— Будешь моей! Хочу показать им, что ты моя! Я покажу тебя им, ты ведь красивая!..
Она не верила и, отбиваясь, смеялась, но он схватил ее. Он был сильнее, он взял ее на руки. Поднялся. Встал на скамью — последний раз попытаться стать выше их всех, вместе с ней, потому что она красивая, и она — его; выше их тел, выше голов — он встал на скамью, затем на стол.
Он что-то кричал, кричал:
— Вы видите?!
Он поднялся на стол:
— А ты, — говорил он девушке, — ты будешь еще выше, чем я, — и он поднял ее на руках вверх.
И на короткий миг ее все увидели (словно все и сбывалось, как он говорил, словно все налаживалось), она была наверху, ее голова запрокинулась, повисли длинные волосы, плечи сжались…
Затем — бах! Кто-то выстрелил из ружья.
Парень и девушка рухнули вниз. И все стало так, как бывает на море, когда одна за другой идут ровные, плоские волны, не захлестывающие друг друга, — потому что мы тут все вместе, все на одной высоте, так ведь? Мы все равны. Так и надо, он не имел права. Все смеялись. Но тогда (и это было уже во второй раз) воздух опять задвигался, послышались возгласы. Где-то слышалось множество голосов, кричавших: «Оно наше!» Получалось настоящее песнопение, кричали они все время одно и то же: «Оно наше!» И еще. Воздух затрещал, глыбы, пласты воздуха, слитые воедино, принялись распадаться. Обозначилась перспектива улицы, стало ясно, что она идет под уклон. Она почти стекала. Мостовая шла все ниже и, в конце концов, добиралась до вас, часть ее словно отделилась. Стоявшие здесь смотрели, а те, что были вдали, приближались. И по-прежнему: «Оно наше! Оно наше! Оно наше!» — словно песня. В конце концов, стало понятно, о чем они. Это было золото. Они вытащили его из карманов, оно предстало всеобщему взору. Это были рожденные им крики великой радости. Но зачем оно было нужно? Ведь у нас и так все есть, можно взять что угодно, ничего покупать не надо. Но получалось, будто стоявшие здесь вернулись в прошлое или вновь ощутили прежний голод:
— Дайте нам тоже… Нет?.. Ладно! Сейчас поглядим!..

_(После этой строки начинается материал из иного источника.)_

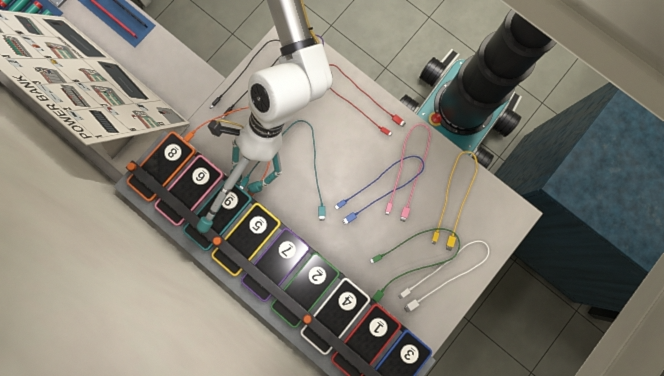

У них были винтовки, охотничьи ружья, пистолеты, браунинги, ножи. Кухонные и перочинные. Палки. А у тех, у кого ничего не было, имелись кулаки, ногти, зубы. И все потонуло в шуме, криках, стонах, столы были перевернуты…
Банки грабили. Один из трех больших банков на площади пылал синим пламенем. Величественные сооружения с колоннами, выточенными из камня и поддельного мрамора, с позолоченными решетками, своего рода крепости, — одновременно воспрещавшие и вызывавшие зависть, — все возможные средства защиты, которые могли придумать, — ничего не помогло, все было напрасно.
И толстые стены, и бронированные подземелья, и сейфы из закаленной стали, и несгораемые перекрытия.
Банки горели. Мешки вытряхивали из окон, летели акции, площадь была завалена ценными бумагами по колено.
Пролетает аэроплан.
Летит с шумом второй, едва различимый в рыжеющем небе. На всей скорости, оттуда же, откуда первый, в сторону гор, туда, где есть (еще может быть) прохлада, свежий воздух, еда, защита…
Один. Второй. Третий. Целое подразделение, летящее прочь.